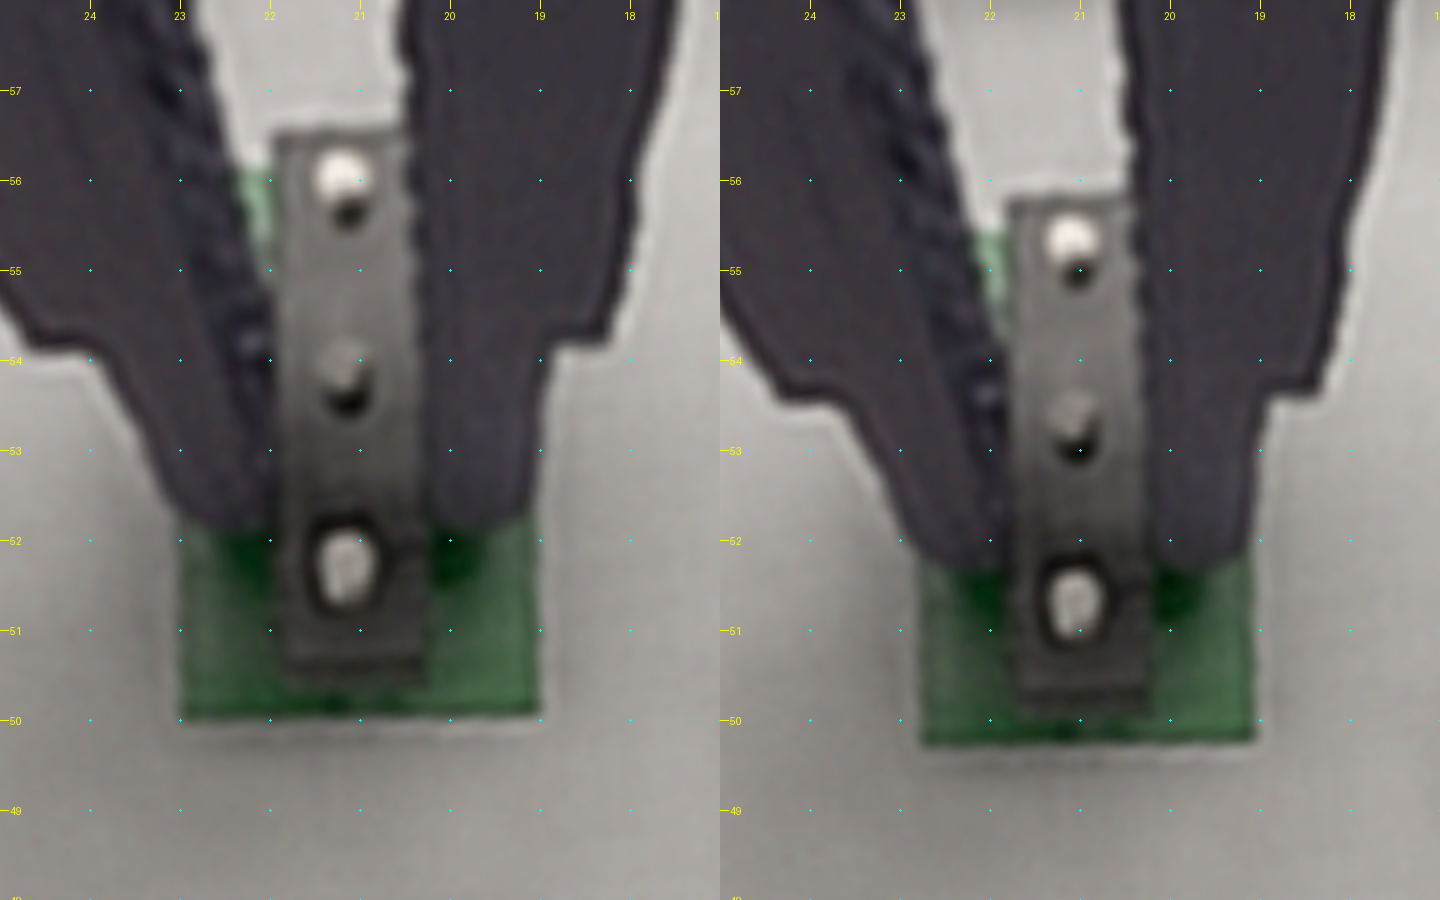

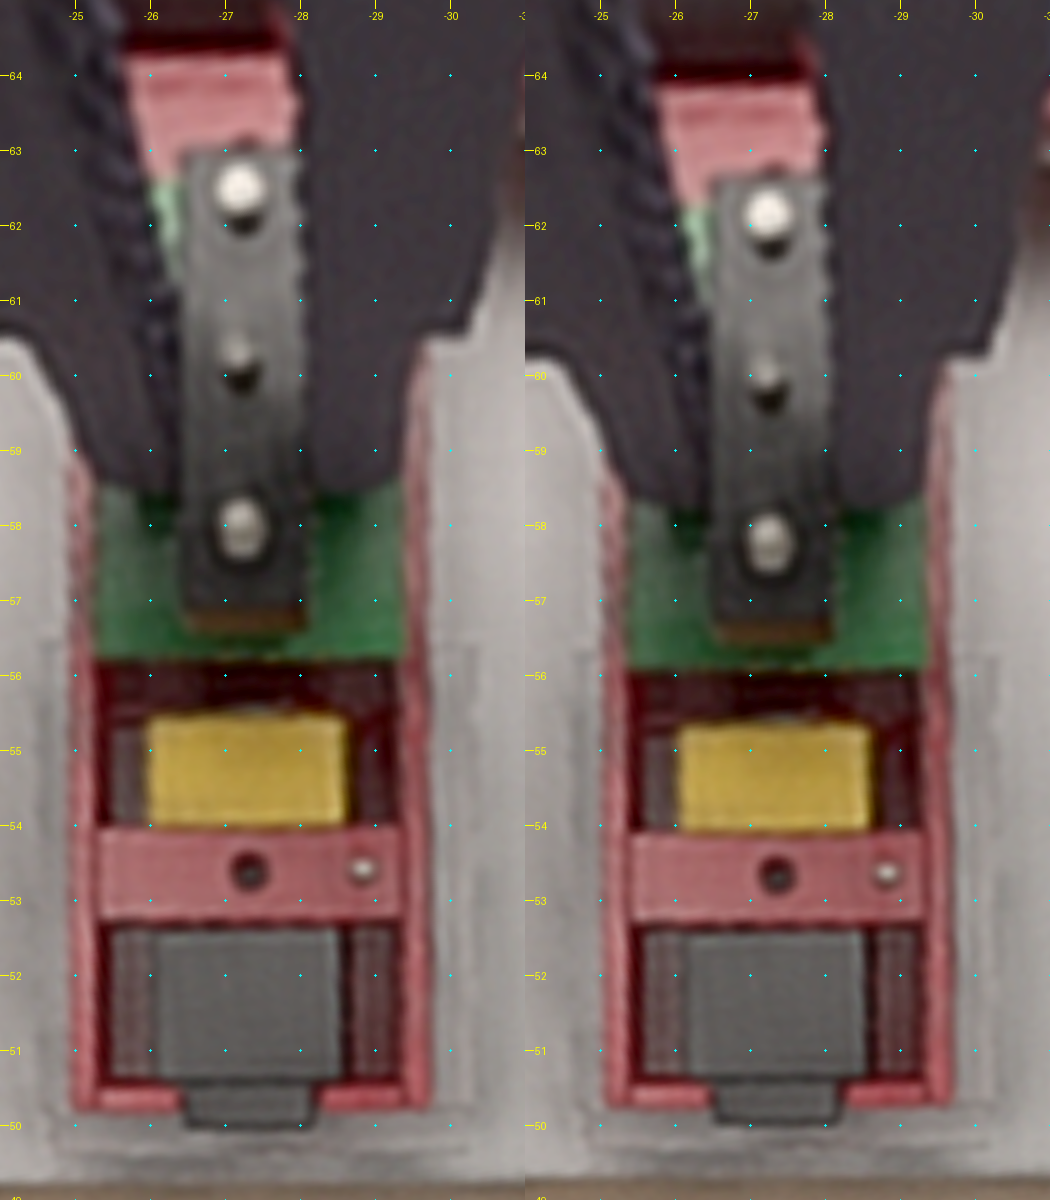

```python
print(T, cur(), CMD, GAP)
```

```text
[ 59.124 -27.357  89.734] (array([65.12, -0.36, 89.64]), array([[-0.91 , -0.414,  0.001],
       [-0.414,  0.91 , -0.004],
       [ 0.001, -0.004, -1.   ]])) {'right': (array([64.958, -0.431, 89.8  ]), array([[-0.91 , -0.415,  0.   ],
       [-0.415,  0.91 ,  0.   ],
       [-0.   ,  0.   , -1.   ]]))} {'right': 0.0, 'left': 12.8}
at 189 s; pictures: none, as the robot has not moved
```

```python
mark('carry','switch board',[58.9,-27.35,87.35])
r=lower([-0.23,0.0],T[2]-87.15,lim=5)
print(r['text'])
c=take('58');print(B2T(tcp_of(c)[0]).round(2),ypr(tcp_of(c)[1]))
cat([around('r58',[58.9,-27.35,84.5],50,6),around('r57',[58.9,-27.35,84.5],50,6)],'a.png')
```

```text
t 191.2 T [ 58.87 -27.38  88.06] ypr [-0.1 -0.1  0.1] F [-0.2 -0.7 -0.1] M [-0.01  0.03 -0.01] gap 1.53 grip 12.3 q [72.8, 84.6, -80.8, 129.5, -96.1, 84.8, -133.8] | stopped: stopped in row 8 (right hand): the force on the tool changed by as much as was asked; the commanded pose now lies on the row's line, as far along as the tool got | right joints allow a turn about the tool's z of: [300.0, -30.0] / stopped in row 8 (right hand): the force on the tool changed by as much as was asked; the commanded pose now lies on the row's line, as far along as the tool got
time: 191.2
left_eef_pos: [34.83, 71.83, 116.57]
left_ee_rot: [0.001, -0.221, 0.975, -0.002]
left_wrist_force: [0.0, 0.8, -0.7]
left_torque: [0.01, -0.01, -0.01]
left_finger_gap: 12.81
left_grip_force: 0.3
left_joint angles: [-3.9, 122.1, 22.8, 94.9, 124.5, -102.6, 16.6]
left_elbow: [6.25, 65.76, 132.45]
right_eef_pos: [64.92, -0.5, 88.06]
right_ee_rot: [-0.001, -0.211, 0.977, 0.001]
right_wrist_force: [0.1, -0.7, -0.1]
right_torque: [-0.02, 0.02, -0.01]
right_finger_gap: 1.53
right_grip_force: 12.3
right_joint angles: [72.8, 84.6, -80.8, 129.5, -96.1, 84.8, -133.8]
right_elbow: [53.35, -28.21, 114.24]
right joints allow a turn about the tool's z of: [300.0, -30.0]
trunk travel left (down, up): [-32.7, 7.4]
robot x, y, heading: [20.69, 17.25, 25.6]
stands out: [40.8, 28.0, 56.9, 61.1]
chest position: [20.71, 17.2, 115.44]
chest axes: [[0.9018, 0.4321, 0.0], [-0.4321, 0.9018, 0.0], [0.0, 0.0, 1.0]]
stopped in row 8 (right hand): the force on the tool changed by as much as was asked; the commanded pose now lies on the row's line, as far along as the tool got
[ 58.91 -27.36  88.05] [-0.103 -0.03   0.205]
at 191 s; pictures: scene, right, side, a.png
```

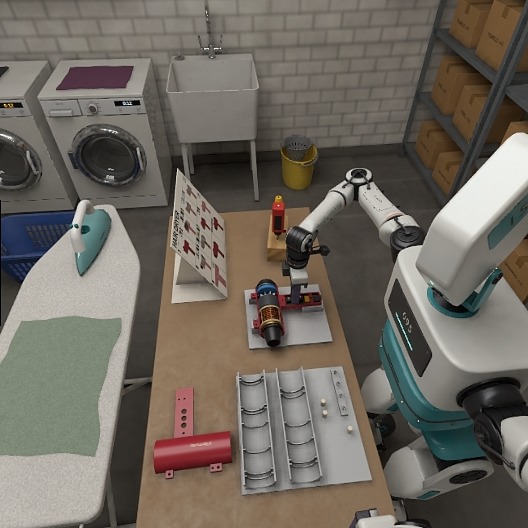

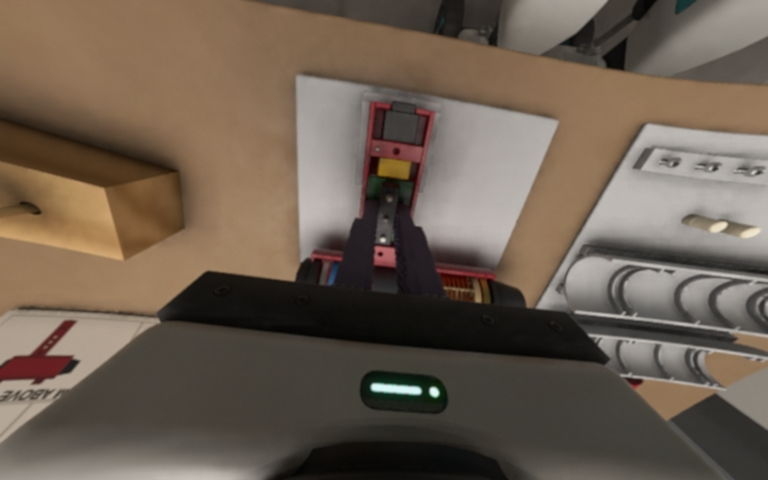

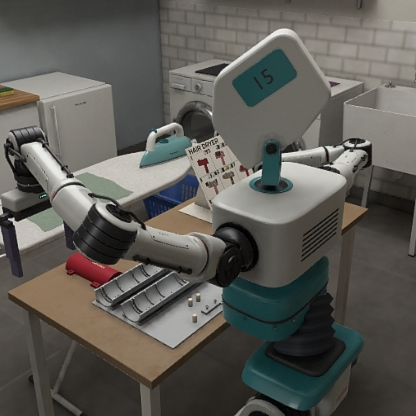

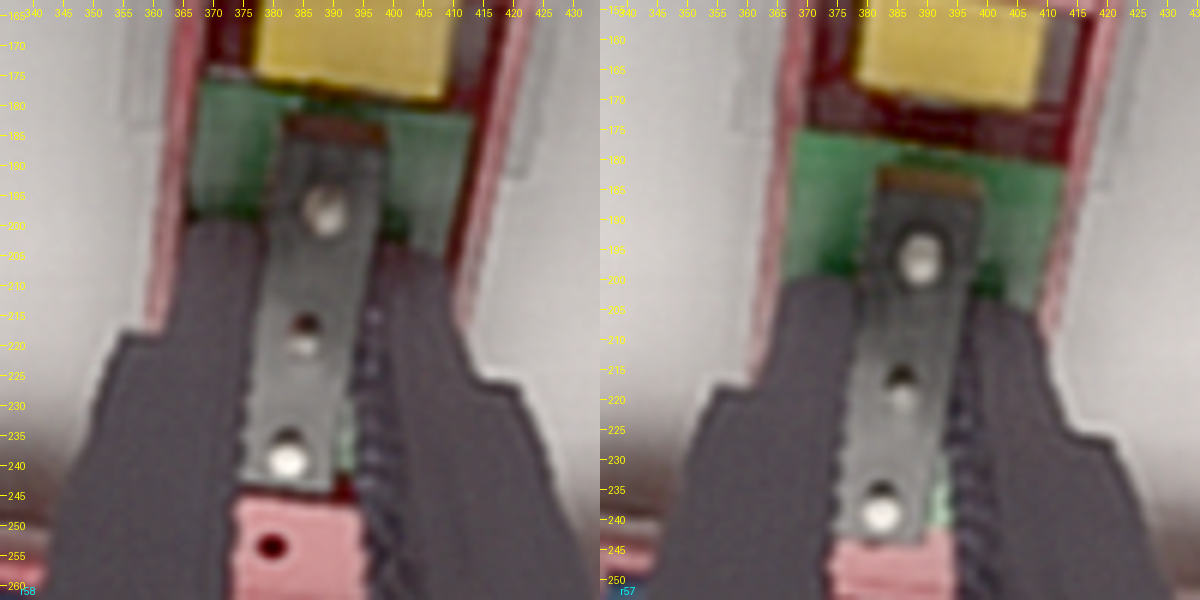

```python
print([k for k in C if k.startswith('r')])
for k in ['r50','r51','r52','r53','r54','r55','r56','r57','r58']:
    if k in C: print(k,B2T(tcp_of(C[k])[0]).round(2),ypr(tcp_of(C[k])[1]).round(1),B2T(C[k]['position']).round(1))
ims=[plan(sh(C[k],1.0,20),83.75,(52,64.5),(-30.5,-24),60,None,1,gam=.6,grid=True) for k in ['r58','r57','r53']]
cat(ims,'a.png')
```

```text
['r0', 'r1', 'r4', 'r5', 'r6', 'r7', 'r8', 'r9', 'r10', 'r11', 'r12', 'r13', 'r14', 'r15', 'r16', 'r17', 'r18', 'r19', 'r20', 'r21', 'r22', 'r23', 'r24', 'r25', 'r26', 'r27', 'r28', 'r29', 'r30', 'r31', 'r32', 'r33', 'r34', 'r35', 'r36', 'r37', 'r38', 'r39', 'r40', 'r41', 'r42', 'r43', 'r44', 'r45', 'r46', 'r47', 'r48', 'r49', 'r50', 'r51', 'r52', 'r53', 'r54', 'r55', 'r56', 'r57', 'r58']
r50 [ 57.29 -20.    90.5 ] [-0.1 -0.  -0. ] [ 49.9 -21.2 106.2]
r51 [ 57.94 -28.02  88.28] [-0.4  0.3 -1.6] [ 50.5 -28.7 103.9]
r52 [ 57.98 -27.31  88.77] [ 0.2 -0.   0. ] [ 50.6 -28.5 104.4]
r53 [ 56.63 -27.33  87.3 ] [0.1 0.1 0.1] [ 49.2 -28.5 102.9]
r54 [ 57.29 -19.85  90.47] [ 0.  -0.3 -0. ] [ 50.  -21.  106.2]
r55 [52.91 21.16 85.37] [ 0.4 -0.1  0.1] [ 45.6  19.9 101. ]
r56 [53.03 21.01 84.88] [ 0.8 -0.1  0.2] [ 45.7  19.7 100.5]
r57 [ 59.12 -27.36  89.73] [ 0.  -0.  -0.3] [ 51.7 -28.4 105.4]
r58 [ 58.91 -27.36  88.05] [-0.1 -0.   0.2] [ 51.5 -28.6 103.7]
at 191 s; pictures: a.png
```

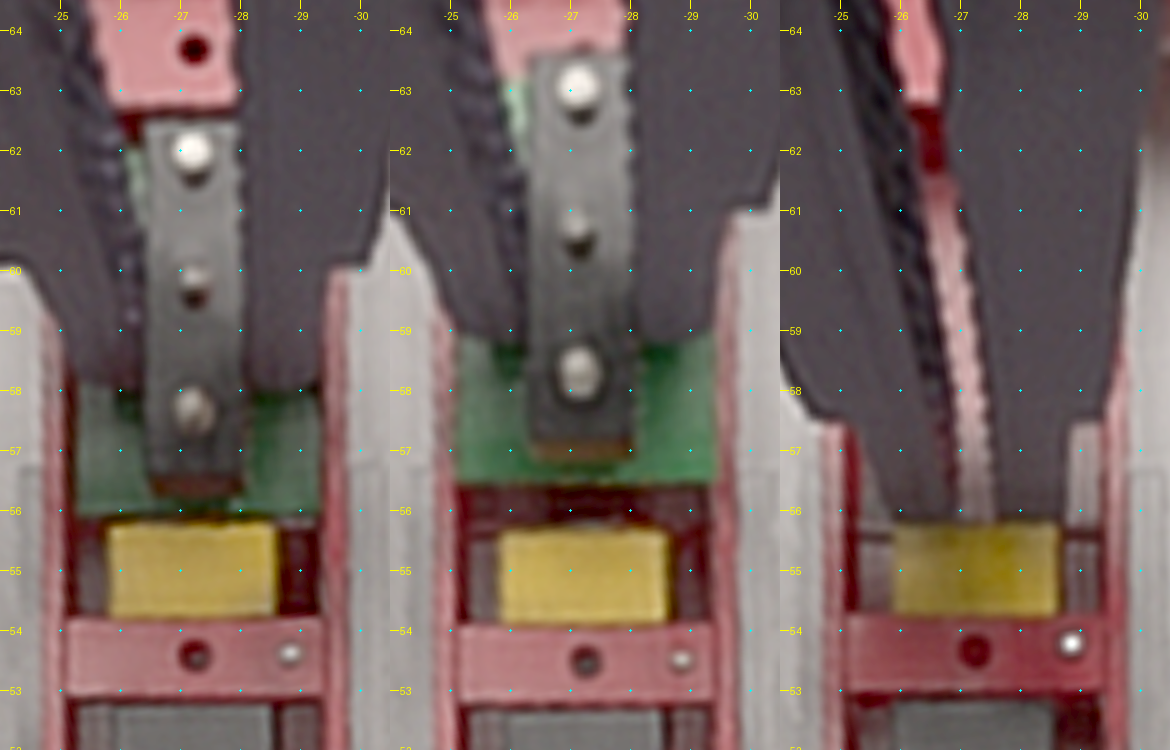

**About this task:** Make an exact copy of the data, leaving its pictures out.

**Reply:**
```python
print(T, cur(), CMD, GAP)
```

```text
[ 59.124 -27.357  89.734] (array([65.12, -0.36, 89.64]), array([[-0.91 , -0.414,  0.001],
       [-0.414,  0.91 , -0.004],
       [ 0.001, -0.004, -1.   ]])) {'right': (array([64.958, -0.431, 89.8  ]), array([[-0.91 , -0.415,  0.   ],
       [-0.415,  0.91 ,  0.   ],
       [-0.   ,  0.   , -1.   ]]))} {'right': 0.0, 'left': 12.8}
at 189 s; pictures: none, as the robot has not moved
```

```python
mark('carry','switch board',[58.9,-27.35,87.35])
r=lower([-0.23,0.0],T[2]-87.15,lim=5)
print(r['text'])
c=take('58');print(B2T(tcp_of(c)[0]).round(2),ypr(tcp_of(c)[1]))
cat([around('r58',[58.9,-27.35,84.5],50,6),around('r57',[58.9,-27.35,84.5],50,6)],'a.png')
```

```text
t 191.2 T [ 58.87 -27.38  88.06] ypr [-0.1 -0.1  0.1] F [-0.2 -0.7 -0.1] M [-0.01  0.03 -0.01] gap 1.53 grip 12.3 q [72.8, 84.6, -80.8, 129.5, -96.1, 84.8, -133.8] | stopped: stopped in row 8 (right hand): the force on the tool changed by as much as was asked; the commanded pose now lies on the row's line, as far along as the tool got | right joints allow a turn about the tool's z of: [300.0, -30.0] / stopped in row 8 (right hand): the force on the tool changed by as much as was asked; the commanded pose now lies on the row's line, as far along as the tool got
time: 191.2
left_eef_pos: [34.83, 71.83, 116.57]
left_ee_rot: [0.001, -0.221, 0.975, -0.002]
left_wrist_force: [0.0, 0.8, -0.7]
left_torque: [0.01, -0.01, -0.01]
left_finger_gap: 12.81
left_grip_force: 0.3
left_joint angles: [-3.9, 122.1, 22.8, 94.9, 124.5, -102.6, 16.6]
left_elbow: [6.25, 65.76, 132.45]
right_eef_pos: [64.92, -0.5, 88.06]
right_ee_rot: [-0.001, -0.211, 0.977, 0.001]
right_wrist_force: [0.1, -0.7, -0.1]
right_torque: [-0.02, 0.02, -0.01]
right_finger_gap: 1.53
right_grip_force: 12.3
right_joint angles: [72.8, 84.6, -80.8, 129.5, -96.1, 84.8, -133.8]
right_elbow: [53.35, -28.21, 114.24]
right joints allow a turn about the tool's z of: [300.0, -30.0]
trunk travel left (down, up): [-32.7, 7.4]
robot x, y, heading: [20.69, 17.25, 25.6]
stands out: [40.8, 28.0, 56.9, 61.1]
chest position: [20.71, 17.2, 115.44]
chest axes: [[0.9018, 0.4321, 0.0], [-0.4321, 0.9018, 0.0], [0.0, 0.0, 1.0]]
stopped in row 8 (right hand): the force on the tool changed by as much as was asked; the commanded pose now lies on the row's line, as far along as the tool got
[ 58.91 -27.36  88.05] [-0.103 -0.03   0.205]
at 191 s; pictures: scene, right, side, a.png
```





```python
print([k for k in C if k.startswith('r')])
for k in ['r50','r51','r52','r53','r54','r55','r56','r57','r58']:
    if k in C: print(k,B2T(tcp_of(C[k])[0]).round(2),ypr(tcp_of(C[k])[1]).round(1),B2T(C[k]['position']).round(1))
ims=[plan(sh(C[k],1.0,20),83.75,(52,64.5),(-30.5,-24),60,None,1,gam=.6,grid=True) for k in ['r58','r57','r53']]
cat(ims,'a.png')
```

```text
['r0', 'r1', 'r4', 'r5', 'r6', 'r7', 'r8', 'r9', 'r10', 'r11', 'r12', 'r13', 'r14', 'r15', 'r16', 'r17', 'r18', 'r19', 'r20', 'r21', 'r22', 'r23', 'r24', 'r25', 'r26', 'r27', 'r28', 'r29', 'r30', 'r31', 'r32', 'r33', 'r34', 'r35', 'r36', 'r37', 'r38', 'r39', 'r40', 'r41', 'r42', 'r43', 'r44', 'r45', 'r46', 'r47', 'r48', 'r49', 'r50', 'r51', 'r52', 'r53', 'r54', 'r55', 'r56', 'r57', 'r58']
r50 [ 57.29 -20.    90.5 ] [-0.1 -0.  -0. ] [ 49.9 -21.2 106.2]
r51 [ 57.94 -28.02  88.28] [-0.4  0.3 -1.6] [ 50.5 -28.7 103.9]
r52 [ 57.98 -27.31  88.77] [ 0.2 -0.   0. ] [ 50.6 -28.5 104.4]
r53 [ 56.63 -27.33  87.3 ] [0.1 0.1 0.1] [ 49.2 -28.5 102.9]
r54 [ 57.29 -19.85  90.47] [ 0.  -0.3 -0. ] [ 50.  -21.  106.2]
r55 [52.91 21.16 85.37] [ 0.4 -0.1  0.1] [ 45.6  19.9 101. ]
r56 [53.03 21.01 84.88] [ 0.8 -0.1  0.2] [ 45.7  19.7 100.5]
r57 [ 59.12 -27.36  89.73] [ 0.  -0.  -0.3] [ 51.7 -28.4 105.4]
r58 [ 58.91 -27.36  88.05] [-0.1 -0.   0.2] [ 51.5 -28.6 103.7]
at 191 s; pictures: a.png
```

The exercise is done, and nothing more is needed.